E cosa sarebbe stato di Galli, Bassetti, Lopalco, e altri scienziati, virologi e epidemiologi, se non fossero usciti dai laboratori sterili, illuminati con i neon bianchi e tetri, in cui erano relegati per recarsi negli studi televisivi dove sono diventati protagonisti principali, ospiti d’onore, personaggi di spicco, illustri esperti di una pandemia eternamente in corso?

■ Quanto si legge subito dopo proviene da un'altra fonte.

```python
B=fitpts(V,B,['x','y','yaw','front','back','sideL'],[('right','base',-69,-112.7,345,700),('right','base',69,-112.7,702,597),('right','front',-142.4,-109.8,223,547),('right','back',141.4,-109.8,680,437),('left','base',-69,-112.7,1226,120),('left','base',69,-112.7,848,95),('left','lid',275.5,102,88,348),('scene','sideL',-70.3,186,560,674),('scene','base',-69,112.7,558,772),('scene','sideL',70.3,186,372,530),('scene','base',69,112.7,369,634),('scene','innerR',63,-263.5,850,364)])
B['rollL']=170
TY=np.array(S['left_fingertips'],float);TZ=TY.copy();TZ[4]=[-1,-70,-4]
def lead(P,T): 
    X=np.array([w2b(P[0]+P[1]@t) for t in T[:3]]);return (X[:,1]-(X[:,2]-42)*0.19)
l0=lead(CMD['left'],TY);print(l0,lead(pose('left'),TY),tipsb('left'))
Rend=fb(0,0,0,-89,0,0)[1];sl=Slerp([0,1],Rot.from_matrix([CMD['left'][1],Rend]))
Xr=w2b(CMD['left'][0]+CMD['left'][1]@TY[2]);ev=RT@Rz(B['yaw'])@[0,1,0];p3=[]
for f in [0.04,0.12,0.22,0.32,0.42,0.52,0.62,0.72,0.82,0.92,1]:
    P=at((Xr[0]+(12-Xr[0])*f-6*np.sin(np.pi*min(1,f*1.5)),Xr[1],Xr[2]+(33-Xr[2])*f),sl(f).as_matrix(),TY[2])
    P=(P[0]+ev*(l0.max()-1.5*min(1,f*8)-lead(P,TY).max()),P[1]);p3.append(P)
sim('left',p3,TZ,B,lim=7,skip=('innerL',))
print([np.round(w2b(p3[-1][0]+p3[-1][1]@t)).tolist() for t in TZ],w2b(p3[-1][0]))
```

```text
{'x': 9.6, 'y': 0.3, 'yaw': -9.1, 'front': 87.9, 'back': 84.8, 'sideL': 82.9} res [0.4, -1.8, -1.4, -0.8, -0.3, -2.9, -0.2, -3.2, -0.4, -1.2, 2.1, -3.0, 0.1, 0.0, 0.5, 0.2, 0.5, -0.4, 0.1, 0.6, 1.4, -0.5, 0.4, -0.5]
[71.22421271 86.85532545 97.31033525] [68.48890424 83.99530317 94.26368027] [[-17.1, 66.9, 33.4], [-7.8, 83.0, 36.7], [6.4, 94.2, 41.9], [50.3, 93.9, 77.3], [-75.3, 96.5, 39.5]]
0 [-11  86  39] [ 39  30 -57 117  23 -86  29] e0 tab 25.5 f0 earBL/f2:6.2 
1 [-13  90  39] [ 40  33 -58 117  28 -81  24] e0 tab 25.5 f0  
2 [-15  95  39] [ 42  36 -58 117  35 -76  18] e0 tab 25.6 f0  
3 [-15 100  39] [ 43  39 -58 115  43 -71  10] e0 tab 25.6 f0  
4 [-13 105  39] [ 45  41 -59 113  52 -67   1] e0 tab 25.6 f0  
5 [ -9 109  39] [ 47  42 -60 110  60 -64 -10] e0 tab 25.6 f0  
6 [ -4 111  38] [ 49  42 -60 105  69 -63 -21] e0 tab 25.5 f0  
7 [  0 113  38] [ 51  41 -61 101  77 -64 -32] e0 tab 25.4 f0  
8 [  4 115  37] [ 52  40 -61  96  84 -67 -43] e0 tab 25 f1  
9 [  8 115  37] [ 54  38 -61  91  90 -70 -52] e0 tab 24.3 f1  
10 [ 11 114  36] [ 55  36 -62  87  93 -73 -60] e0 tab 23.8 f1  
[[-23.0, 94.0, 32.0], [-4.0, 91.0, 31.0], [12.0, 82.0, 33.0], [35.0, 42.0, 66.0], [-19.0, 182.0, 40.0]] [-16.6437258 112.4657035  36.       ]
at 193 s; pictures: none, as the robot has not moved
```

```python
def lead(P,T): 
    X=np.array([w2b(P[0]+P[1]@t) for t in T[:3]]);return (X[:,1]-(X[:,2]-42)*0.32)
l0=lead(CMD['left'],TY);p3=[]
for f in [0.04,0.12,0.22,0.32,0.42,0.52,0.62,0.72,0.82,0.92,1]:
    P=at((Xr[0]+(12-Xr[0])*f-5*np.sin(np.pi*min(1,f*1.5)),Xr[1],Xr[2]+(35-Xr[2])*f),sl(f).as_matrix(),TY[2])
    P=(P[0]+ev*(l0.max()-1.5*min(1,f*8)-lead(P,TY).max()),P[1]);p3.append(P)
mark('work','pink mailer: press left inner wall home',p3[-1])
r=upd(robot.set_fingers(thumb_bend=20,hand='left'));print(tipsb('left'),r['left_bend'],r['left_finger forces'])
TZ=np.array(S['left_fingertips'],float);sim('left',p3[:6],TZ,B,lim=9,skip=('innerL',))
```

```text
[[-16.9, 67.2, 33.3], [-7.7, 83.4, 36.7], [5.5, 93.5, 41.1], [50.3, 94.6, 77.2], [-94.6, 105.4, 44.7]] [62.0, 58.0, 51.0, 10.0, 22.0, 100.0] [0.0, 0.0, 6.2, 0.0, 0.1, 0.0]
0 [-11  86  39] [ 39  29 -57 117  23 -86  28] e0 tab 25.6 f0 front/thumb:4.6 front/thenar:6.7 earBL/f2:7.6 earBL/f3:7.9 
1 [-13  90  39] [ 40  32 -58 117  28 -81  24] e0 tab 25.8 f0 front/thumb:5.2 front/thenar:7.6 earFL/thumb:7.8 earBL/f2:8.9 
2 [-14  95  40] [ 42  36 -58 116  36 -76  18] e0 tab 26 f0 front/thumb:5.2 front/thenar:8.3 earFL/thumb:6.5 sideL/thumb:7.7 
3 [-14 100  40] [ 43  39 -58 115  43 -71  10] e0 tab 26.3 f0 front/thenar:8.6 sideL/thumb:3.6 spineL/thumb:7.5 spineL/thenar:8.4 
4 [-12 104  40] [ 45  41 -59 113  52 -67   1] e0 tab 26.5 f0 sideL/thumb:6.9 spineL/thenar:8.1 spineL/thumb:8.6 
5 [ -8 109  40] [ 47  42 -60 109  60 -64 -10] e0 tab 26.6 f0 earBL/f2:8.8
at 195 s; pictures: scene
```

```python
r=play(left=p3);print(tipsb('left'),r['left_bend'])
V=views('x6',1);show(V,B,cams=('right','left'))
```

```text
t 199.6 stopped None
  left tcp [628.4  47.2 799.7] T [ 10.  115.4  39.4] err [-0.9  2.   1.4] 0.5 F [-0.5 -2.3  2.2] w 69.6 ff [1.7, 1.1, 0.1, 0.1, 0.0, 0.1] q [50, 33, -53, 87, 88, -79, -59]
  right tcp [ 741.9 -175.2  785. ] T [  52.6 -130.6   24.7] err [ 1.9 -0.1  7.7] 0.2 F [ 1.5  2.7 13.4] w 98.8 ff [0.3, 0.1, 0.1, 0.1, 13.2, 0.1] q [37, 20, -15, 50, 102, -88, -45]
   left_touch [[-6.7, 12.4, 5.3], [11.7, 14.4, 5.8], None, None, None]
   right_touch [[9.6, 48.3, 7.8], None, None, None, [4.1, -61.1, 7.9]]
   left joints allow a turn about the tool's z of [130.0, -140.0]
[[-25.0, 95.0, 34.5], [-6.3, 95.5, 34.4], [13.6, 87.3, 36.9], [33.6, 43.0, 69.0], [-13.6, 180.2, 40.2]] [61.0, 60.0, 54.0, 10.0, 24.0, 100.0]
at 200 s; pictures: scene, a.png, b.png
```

E i media, prendiamo anche i media, ossia giornali, televisioni, radio, che ogni dì raccontano le stesse cose e si sono fossilizzati, incastrati, cristallizzati, rinchiusi in una ripetitività che non fa altro che allontanarli dalla gente. Sembra quasi che siano convinti che fare ogni giorno gli stessi titoli, come “Allarme contagi”, “Allarme variante Delta”, “Allarme movida”, “Allarme vacanze”, possa stimolare il lettore all’acquisto del giornale. Più probabile che questi si dia alla fuga, in quanto viene colto dall’inevitabile sensazione di leggere quotidianamente le medesime pagine, almeno da un anno a questa parte.
Questi soggetti qui non vogliono che la pestilenza finisca. Poiché a loro piace tanto, anzi troppo, come li fa sentire.